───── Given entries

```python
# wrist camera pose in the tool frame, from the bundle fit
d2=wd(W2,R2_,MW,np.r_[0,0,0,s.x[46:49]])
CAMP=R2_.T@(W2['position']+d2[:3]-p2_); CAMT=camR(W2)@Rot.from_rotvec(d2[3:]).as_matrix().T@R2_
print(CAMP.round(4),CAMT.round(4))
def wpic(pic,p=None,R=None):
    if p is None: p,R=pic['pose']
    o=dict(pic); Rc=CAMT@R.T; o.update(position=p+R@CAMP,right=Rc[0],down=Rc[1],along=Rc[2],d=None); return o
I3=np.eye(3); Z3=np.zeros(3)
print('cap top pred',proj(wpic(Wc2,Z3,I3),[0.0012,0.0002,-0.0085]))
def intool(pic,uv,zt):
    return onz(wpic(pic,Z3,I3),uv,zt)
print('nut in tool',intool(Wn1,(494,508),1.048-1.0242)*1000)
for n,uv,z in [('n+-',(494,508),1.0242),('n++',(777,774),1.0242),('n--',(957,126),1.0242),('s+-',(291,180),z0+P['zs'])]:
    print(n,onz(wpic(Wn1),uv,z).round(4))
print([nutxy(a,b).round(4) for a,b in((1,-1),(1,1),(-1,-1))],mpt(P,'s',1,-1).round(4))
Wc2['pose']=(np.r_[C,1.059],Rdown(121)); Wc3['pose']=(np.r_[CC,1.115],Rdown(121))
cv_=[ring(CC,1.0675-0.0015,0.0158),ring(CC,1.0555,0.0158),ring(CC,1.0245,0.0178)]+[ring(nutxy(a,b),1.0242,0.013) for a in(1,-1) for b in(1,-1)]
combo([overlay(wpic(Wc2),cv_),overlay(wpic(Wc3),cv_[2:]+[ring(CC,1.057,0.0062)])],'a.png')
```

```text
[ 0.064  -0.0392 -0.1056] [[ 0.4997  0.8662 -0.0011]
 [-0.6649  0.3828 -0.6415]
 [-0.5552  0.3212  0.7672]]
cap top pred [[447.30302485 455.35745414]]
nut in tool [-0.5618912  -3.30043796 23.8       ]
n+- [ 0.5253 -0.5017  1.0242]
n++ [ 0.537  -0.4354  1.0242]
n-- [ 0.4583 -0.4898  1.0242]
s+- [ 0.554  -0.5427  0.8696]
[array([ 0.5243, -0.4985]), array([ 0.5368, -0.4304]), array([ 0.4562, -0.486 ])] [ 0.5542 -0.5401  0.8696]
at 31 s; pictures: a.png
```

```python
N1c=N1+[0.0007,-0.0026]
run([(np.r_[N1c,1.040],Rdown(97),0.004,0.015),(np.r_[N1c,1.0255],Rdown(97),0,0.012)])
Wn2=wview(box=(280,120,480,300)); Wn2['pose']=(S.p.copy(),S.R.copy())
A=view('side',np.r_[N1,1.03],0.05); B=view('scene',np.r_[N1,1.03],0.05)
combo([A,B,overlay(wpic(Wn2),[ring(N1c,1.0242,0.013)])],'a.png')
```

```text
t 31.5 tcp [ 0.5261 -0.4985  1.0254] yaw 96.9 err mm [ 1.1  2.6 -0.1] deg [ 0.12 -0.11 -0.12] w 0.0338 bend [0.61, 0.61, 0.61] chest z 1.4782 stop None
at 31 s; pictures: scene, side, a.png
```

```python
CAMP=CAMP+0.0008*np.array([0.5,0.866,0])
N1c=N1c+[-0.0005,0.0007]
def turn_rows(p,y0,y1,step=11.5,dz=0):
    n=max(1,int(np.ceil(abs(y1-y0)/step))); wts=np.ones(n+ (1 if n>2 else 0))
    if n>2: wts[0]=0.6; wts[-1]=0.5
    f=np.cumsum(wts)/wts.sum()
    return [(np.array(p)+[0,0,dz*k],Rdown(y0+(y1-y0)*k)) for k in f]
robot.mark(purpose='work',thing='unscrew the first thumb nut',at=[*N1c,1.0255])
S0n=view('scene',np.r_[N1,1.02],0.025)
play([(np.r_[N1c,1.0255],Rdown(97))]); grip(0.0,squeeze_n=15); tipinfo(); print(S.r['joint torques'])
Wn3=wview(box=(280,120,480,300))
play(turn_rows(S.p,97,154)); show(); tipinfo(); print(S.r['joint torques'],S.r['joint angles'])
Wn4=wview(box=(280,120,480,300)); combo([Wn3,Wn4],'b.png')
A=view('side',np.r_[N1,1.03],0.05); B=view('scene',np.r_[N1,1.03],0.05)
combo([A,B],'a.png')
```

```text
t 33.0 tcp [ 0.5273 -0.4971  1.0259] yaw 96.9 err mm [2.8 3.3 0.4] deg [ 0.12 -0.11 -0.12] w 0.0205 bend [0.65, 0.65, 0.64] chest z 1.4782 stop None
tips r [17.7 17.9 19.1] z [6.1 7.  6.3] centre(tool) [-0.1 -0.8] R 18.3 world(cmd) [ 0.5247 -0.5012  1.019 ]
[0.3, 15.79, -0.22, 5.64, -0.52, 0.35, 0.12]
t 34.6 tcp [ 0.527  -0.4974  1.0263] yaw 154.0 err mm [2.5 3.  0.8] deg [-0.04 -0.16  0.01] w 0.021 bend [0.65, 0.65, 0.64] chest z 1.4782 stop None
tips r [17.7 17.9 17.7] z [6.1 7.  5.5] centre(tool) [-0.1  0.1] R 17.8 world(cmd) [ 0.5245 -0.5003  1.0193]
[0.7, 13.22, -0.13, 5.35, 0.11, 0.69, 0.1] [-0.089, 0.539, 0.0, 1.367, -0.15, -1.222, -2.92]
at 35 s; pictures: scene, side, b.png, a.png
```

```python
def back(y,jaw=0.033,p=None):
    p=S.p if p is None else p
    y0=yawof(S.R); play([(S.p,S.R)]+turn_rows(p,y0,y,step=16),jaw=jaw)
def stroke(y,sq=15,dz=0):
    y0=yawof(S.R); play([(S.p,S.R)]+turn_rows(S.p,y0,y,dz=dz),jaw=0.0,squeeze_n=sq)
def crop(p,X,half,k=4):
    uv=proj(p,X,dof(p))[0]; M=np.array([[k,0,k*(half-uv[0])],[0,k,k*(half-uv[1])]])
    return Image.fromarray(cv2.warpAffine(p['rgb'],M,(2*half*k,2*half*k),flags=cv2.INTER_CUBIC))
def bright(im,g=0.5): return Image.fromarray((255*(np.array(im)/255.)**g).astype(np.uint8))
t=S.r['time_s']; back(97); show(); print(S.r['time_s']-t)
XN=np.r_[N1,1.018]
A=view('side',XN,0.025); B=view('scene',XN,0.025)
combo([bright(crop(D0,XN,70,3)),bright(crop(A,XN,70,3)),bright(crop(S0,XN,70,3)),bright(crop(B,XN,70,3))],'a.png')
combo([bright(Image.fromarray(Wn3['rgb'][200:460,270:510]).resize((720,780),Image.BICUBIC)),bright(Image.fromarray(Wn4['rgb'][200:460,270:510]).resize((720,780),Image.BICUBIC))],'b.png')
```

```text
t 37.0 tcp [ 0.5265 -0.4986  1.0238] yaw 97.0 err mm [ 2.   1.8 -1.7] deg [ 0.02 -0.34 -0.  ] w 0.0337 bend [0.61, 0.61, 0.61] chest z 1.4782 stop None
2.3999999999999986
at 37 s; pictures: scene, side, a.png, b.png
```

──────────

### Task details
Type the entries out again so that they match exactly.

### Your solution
```python
# wrist camera pose in the tool frame, from the bundle fit
d2=wd(W2,R2_,MW,np.r_[0,0,0,s.x[46:49]])
CAMP=R2_.T@(W2['position']+d2[:3]-p2_); CAMT=camR(W2)@Rot.from_rotvec(d2[3:]).as_matrix().T@R2_
print(CAMP.round(4),CAMT.round(4))
def wpic(pic,p=None,R=None):
    if p is None: p,R=pic['pose']
    o=dict(pic); Rc=CAMT@R.T; o.update(position=p+R@CAMP,right=Rc[0],down=Rc[1],along=Rc[2],d=None); return o
I3=np.eye(3); Z3=np.zeros(3)
print('cap top pred',proj(wpic(Wc2,Z3,I3),[0.0012,0.0002,-0.0085]))
def intool(pic,uv,zt):
    return onz(wpic(pic,Z3,I3),uv,zt)
print('nut in tool',intool(Wn1,(494,508),1.048-1.0242)*1000)
for n,uv,z in [('n+-',(494,508),1.0242),('n++',(777,774),1.0242),('n--',(957,126),1.0242),('s+-',(291,180),z0+P['zs'])]:
    print(n,onz(wpic(Wn1),uv,z).round(4))
print([nutxy(a,b).round(4) for a,b in((1,-1),(1,1),(-1,-1))],mpt(P,'s',1,-1).round(4))
Wc2['pose']=(np.r_[C,1.059],Rdown(121)); Wc3['pose']=(np.r_[CC,1.115],Rdown(121))
cv_=[ring(CC,1.0675-0.0015,0.0158),ring(CC,1.0555,0.0158),ring(CC,1.0245,0.0178)]+[ring(nutxy(a,b),1.0242,0.013) for a in(1,-1) for b in(1,-1)]
combo([overlay(wpic(Wc2),cv_),overlay(wpic(Wc3),cv_[2:]+[ring(CC,1.057,0.0062)])],'a.png')
```

```text
[ 0.064  -0.0392 -0.1056] [[ 0.4997  0.8662 -0.0011]
 [-0.6649  0.3828 -0.6415]
 [-0.5552  0.3212  0.7672]]
cap top pred [[447.30302485 455.35745414]]
nut in tool [-0.5618912  -3.30043796 23.8       ]
n+- [ 0.5253 -0.5017  1.0242]
n++ [ 0.537  -0.4354  1.0242]
n-- [ 0.4583 -0.4898  1.0242]
s+- [ 0.554  -0.5427  0.8696]
[array([ 0.5243, -0.4985]), array([ 0.5368, -0.4304]), array([ 0.4562, -0.486 ])] [ 0.5542 -0.5401  0.8696]
at 31 s; pictures: a.png
```

```python
N1c=N1+[0.0007,-0.0026]
run([(np.r_[N1c,1.040],Rdown(97),0.004,0.015),(np.r_[N1c,1.0255],Rdown(97),0,0.012)])
Wn2=wview(box=(280,120,480,300)); Wn2['pose']=(S.p.copy(),S.R.copy())
A=view('side',np.r_[N1,1.03],0.05); B=view('scene',np.r_[N1,1.03],0.05)
combo([A,B,overlay(wpic(Wn2),[ring(N1c,1.0242,0.013)])],'a.png')
```

```text
t 31.5 tcp [ 0.5261 -0.4985  1.0254] yaw 96.9 err mm [ 1.1  2.6 -0.1] deg [ 0.12 -0.11 -0.12] w 0.0338 bend [0.61, 0.61, 0.61] chest z 1.4782 stop None
at 31 s; pictures: scene, side, a.png
```

```python
CAMP=CAMP+0.0008*np.array([0.5,0.866,0])
N1c=N1c+[-0.0005,0.0007]
def turn_rows(p,y0,y1,step=11.5,dz=0):
    n=max(1,int(np.ceil(abs(y1-y0)/step))); wts=np.ones(n+ (1 if n>2 else 0))
    if n>2: wts[0]=0.6; wts[-1]=0.5
    f=np.cumsum(wts)/wts.sum()
    return [(np.array(p)+[0,0,dz*k],Rdown(y0+(y1-y0)*k)) for k in f]
robot.mark(purpose='work',thing='unscrew the first thumb nut',at=[*N1c,1.0255])
S0n=view('scene',np.r_[N1,1.02],0.025)
play([(np.r_[N1c,1.0255],Rdown(97))]); grip(0.0,squeeze_n=15); tipinfo(); print(S.r['joint torques'])
Wn3=wview(box=(280,120,480,300))
play(turn_rows(S.p,97,154)); show(); tipinfo(); print(S.r['joint torques'],S.r['joint angles'])
Wn4=wview(box=(280,120,480,300)); combo([Wn3,Wn4],'b.png')
A=view('side',np.r_[N1,1.03],0.05); B=view('scene',np.r_[N1,1.03],0.05)
combo([A,B],'a.png')
```

```text
t 33.0 tcp [ 0.5273 -0.4971  1.0259] yaw 96.9 err mm [2.8 3.3 0.4] deg [ 0.12 -0.11 -0.12] w 0.0205 bend [0.65, 0.65, 0.64] chest z 1.4782 stop None
tips r [17.7 17.9 19.1] z [6.1 7.  6.3] centre(tool) [-0.1 -0.8] R 18.3 world(cmd) [ 0.5247 -0.5012  1.019 ]
[0.3, 15.79, -0.22, 5.64, -0.52, 0.35, 0.12]
t 34.6 tcp [ 0.527  -0.4974  1.0263] yaw 154.0 err mm [2.5 3.  0.8] deg [-0.04 -0.16  0.01] w 0.021 bend [0.65, 0.65, 0.64] chest z 1.4782 stop None
tips r [17.7 17.9 17.7] z [6.1 7.  5.5] centre(tool) [-0.1  0.1] R 17.8 world(cmd) [ 0.5245 -0.5003  1.0193]
[0.7, 13.22, -0.13, 5.35, 0.11, 0.69, 0.1] [-0.089, 0.539, 0.0, 1.367, -0.15, -1.222, -2.92]
at 35 s; pictures: scene, side, b.png, a.png
```

```python
def back(y,jaw=0.033,p=None):
    p=S.p if p is None else p
    y0=yawof(S.R); play([(S.p,S.R)]+turn_rows(p,y0,y,step=16),jaw=jaw)
def stroke(y,sq=15,dz=0):
    y0=yawof(S.R); play([(S.p,S.R)]+turn_rows(S.p,y0,y,dz=dz),jaw=0.0,squeeze_n=sq)
def crop(p,X,half,k=4):
    uv=proj(p,X,dof(p))[0]; M=np.array([[k,0,k*(half-uv[0])],[0,k,k*(half-uv[1])]])
    return Image.fromarray(cv2.warpAffine(p['rgb'],M,(2*half*k,2*half*k),flags=cv2.INTER_CUBIC))
def bright(im,g=0.5): return Image.fromarray((255*(np.array(im)/255.)**g).astype(np.uint8))
t=S.r['time_s']; back(97); show(); print(S.r['time_s']-t)
XN=np.r_[N1,1.018]
A=view('side',XN,0.025); B=view('scene',XN,0.025)
combo([bright(crop(D0,XN,70,3)),bright(crop(A,XN,70,3)),bright(crop(S0,XN,70,3)),bright(crop(B,XN,70,3))],'a.png')
combo([bright(Image.fromarray(Wn3['rgb'][200:460,270:510]).resize((720,780),Image.BICUBIC)),bright(Image.fromarray(Wn4['rgb'][200:460,270:510]).resize((720,780),Image.BICUBIC))],'b.png')
```

```text
t 37.0 tcp [ 0.5265 -0.4986  1.0238] yaw 97.0 err mm [ 2.   1.8 -1.7] deg [ 0.02 -0.34 -0.  ] w 0.0337 bend [0.61, 0.61, 0.61] chest z 1.4782 stop None
2.3999999999999986
at 37 s; pictures: scene, side, a.png, b.png
```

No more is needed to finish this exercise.